Другая популярная листовка – «Хитрая механика» объясняла необходимость борьбы против правящих никониан с экономической точки зрения; в ней был обстоятельно расписан механизм обирания народа: откуда и куда идут деньги [61] .
60
Агитационная литература русских революционных народников. 1873–1875 гг. – Л., 1970. С. 109–110.
61
Там же. С. 156–174.
То, что народники действовали именно в старообрядческих районах, подтверждают данные об арестах активистов. Как следует из полицейских справок, летом 1874 года в 28 губерниях страны за распространение запрещенной литературы и агитационную деятельность было арестовано 298 человек, причем из них 200 лишь в 9 губерниях (Московской, Саратовской, Самарской, Казанской, Ярославской, Владимирской, Пензенской, Вятской).

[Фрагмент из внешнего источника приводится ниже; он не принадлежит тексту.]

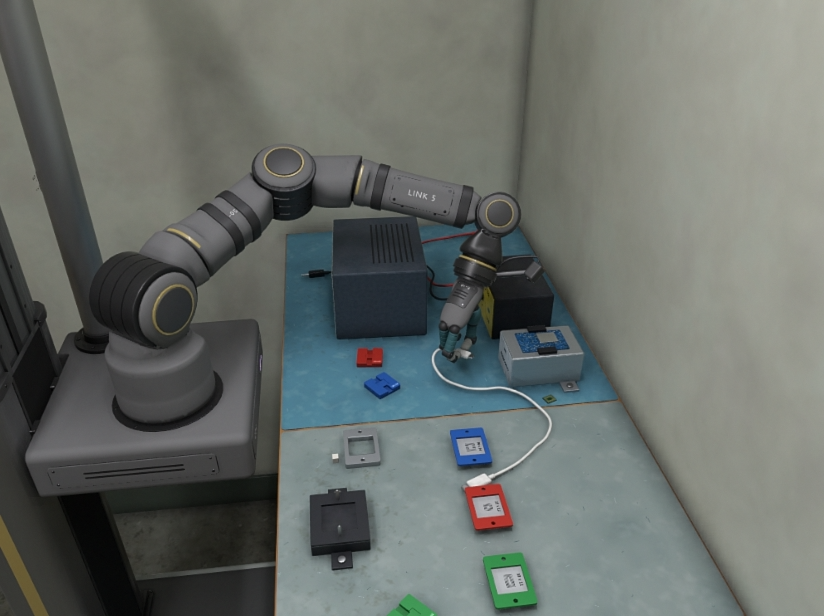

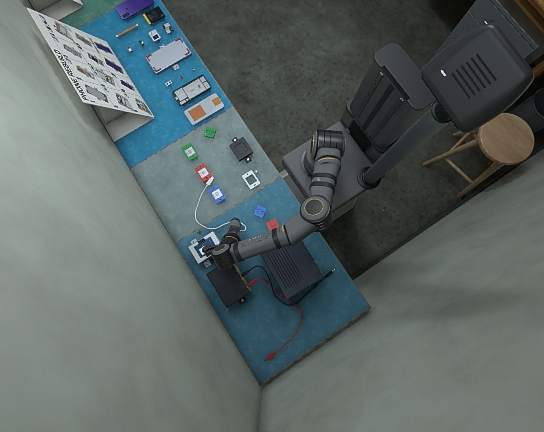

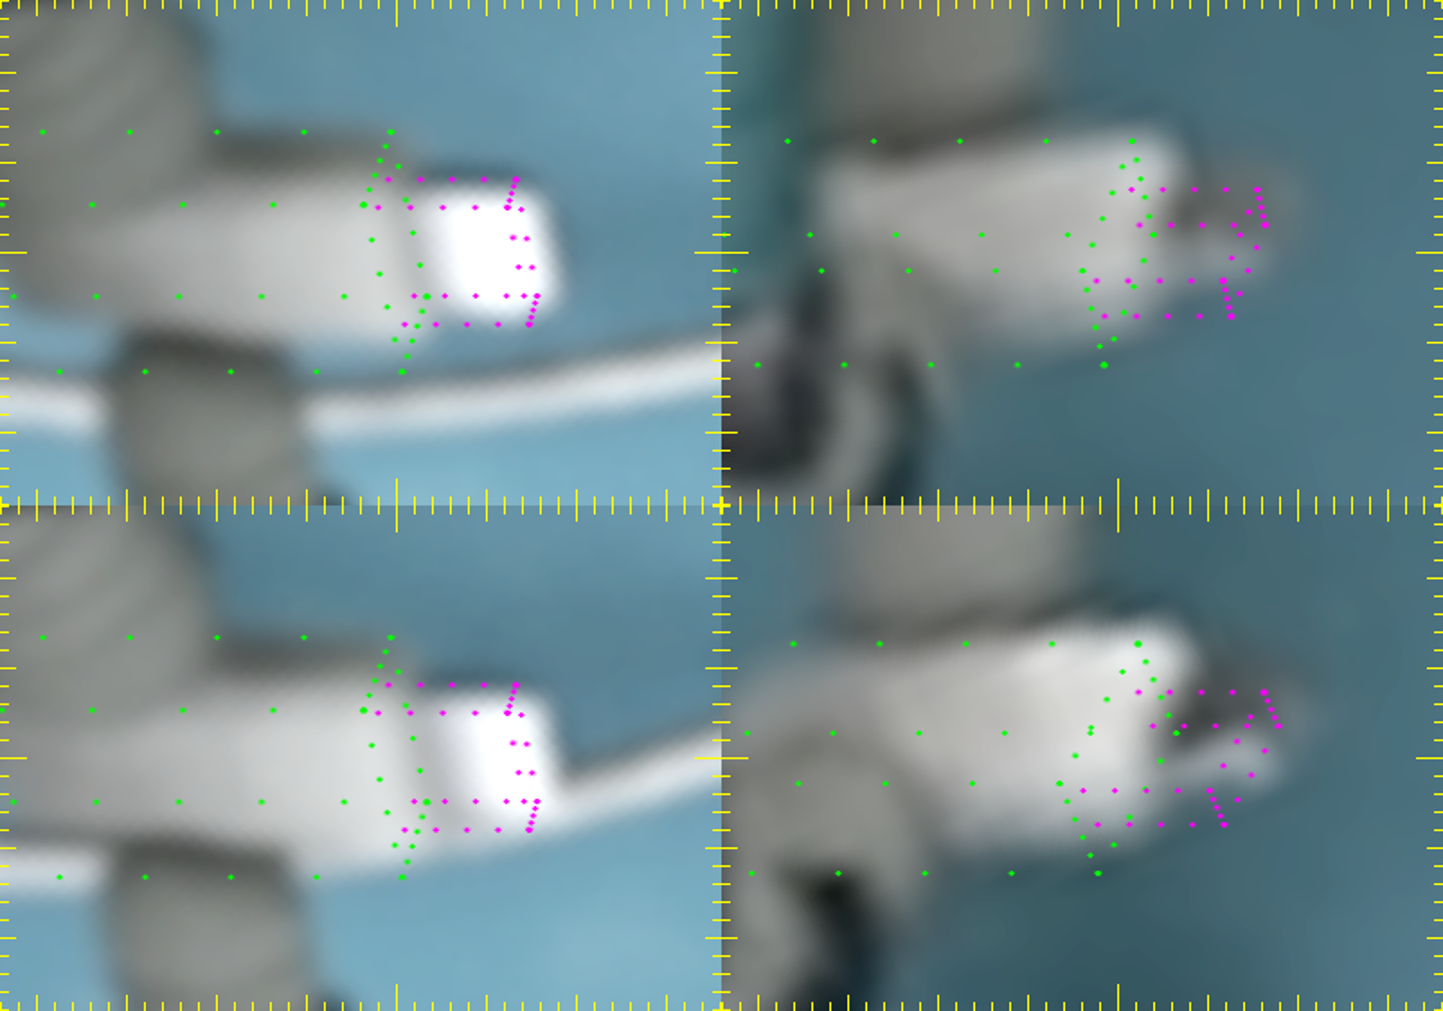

Остальные же 100 человек задержаны в различных регионах юга России и Украины [62] , то есть там, где, образно говоря, ощущался дефицит староверческого духа, и активность народнических организаций была незначительной.
62
Подсчитано по: ГАРФ. Ф. 109. 3 экспедиция, 1874. Д. 144. Ч. 6. Л. 122.

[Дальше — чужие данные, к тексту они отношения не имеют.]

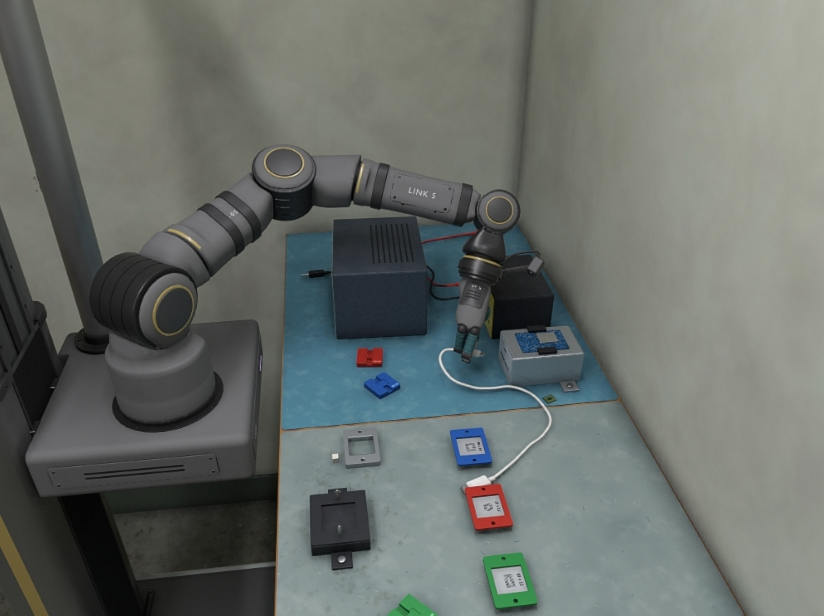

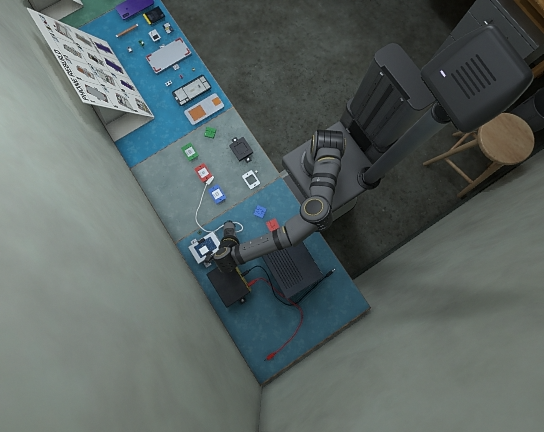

В задачи настоящей работы не входит анализ народнического движения и его староверческой направленности. Здесь же мы делаем акцент на том, что конфессиональный разлом России был осознан в сугубо старообрядческой проблематике. Какие-либо иные, в первую очередь сектантские, факторы в 60 – 70-х годах XIX века не играли значительной роли на российских просторах; различные не православные секты воспринимались как некое экзотическое явление. И в качестве подлинно народной религии, присущей русскому духу, революционно настроенная интеллигенция рассматривала тогда именно староверие в его внецерковной традиции.